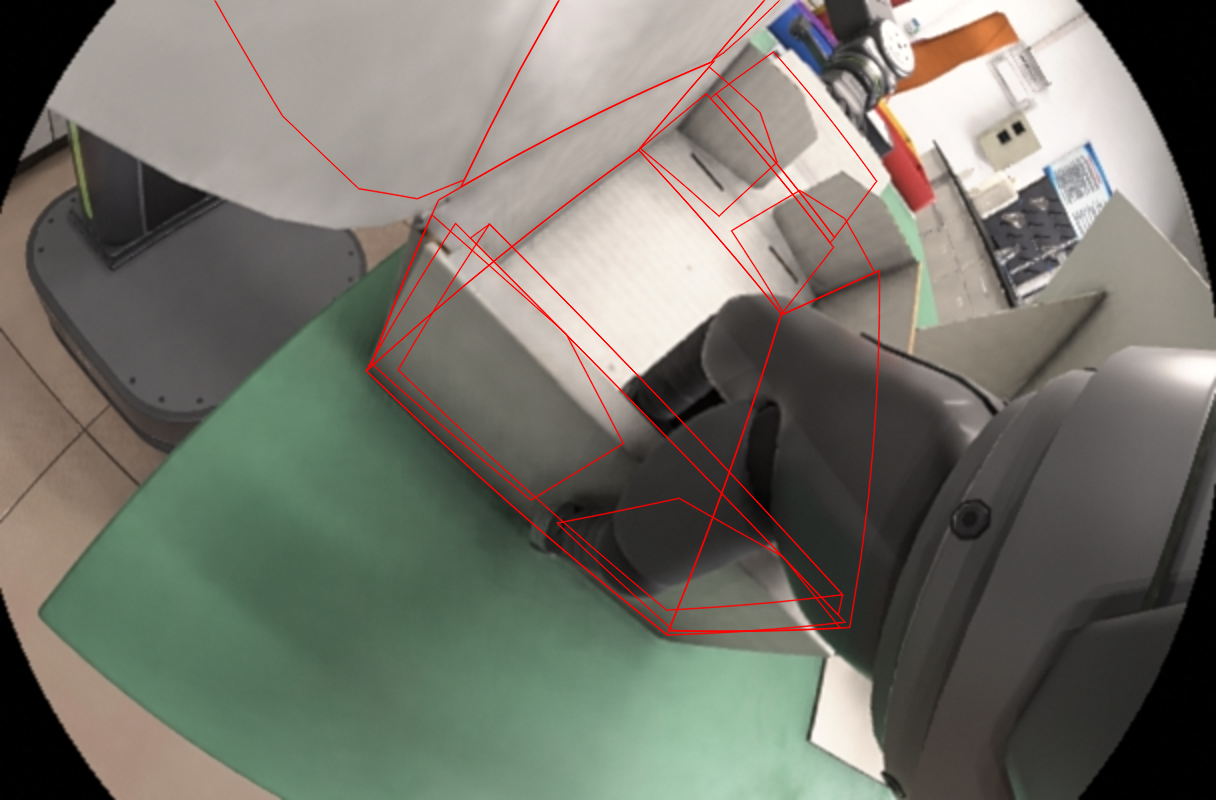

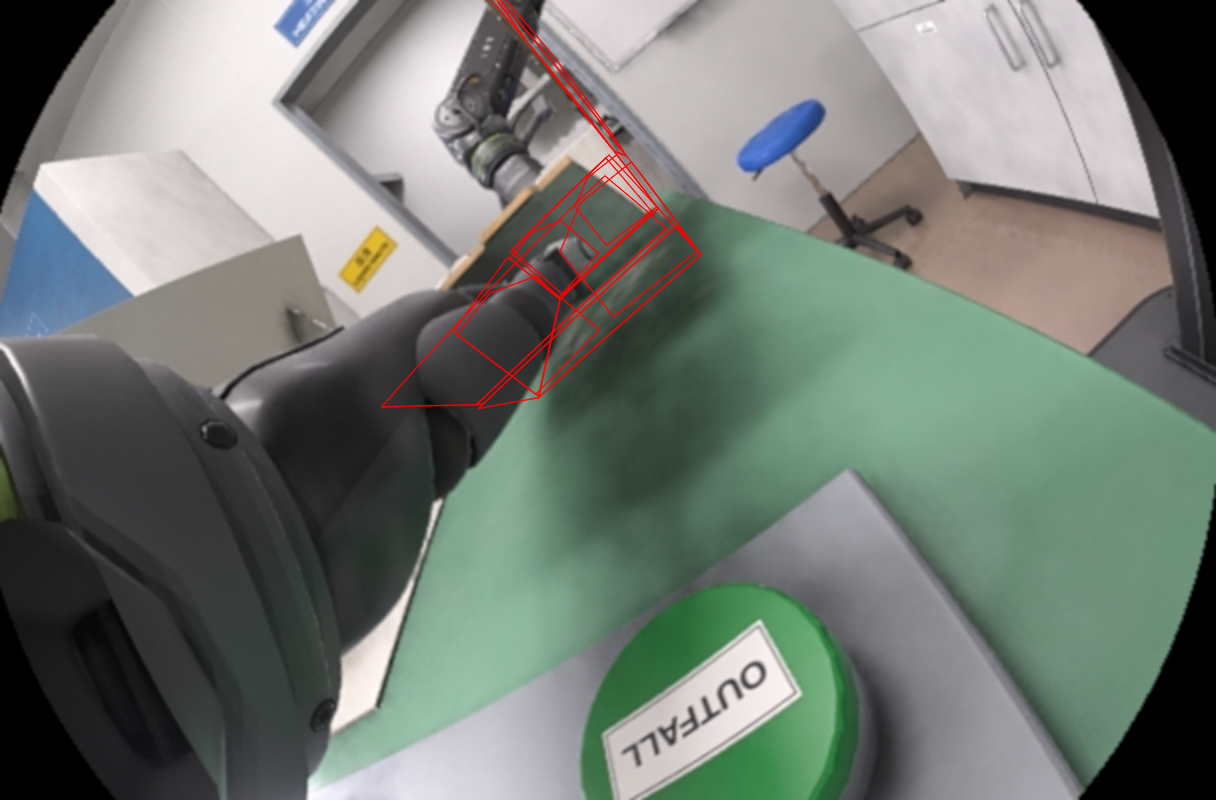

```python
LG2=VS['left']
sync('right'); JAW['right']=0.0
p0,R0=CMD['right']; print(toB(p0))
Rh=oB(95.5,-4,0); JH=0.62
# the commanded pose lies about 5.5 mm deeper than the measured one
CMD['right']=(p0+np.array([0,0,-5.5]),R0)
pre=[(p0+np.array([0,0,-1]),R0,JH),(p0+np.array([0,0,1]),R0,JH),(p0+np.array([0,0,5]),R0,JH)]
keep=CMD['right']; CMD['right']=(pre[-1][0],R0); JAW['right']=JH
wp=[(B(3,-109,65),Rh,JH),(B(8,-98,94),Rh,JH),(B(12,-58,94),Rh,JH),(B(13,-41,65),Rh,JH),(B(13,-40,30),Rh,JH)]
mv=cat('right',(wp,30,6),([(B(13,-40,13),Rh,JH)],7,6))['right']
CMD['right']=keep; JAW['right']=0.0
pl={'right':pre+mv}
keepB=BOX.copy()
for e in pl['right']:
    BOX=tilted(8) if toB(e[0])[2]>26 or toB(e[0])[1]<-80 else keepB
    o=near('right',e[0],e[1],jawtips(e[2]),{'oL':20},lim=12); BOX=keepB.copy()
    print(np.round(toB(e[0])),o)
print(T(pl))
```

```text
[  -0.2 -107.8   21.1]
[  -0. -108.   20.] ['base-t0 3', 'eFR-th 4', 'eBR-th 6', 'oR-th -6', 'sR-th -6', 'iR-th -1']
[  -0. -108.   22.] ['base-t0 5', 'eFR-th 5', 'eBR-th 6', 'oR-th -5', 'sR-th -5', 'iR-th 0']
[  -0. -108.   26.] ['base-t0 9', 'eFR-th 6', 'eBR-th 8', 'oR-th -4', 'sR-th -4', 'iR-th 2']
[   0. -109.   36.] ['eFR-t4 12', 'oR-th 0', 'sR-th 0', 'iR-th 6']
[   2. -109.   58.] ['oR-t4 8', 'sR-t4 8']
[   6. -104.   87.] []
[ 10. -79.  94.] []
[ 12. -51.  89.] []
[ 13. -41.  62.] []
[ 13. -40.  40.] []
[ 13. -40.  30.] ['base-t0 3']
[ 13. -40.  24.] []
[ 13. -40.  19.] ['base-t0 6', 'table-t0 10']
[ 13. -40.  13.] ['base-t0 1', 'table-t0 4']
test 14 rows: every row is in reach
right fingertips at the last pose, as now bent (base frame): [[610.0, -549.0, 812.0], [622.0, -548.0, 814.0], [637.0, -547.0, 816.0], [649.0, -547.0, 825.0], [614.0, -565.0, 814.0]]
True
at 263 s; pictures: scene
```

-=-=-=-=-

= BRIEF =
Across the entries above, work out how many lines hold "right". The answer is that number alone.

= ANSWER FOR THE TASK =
10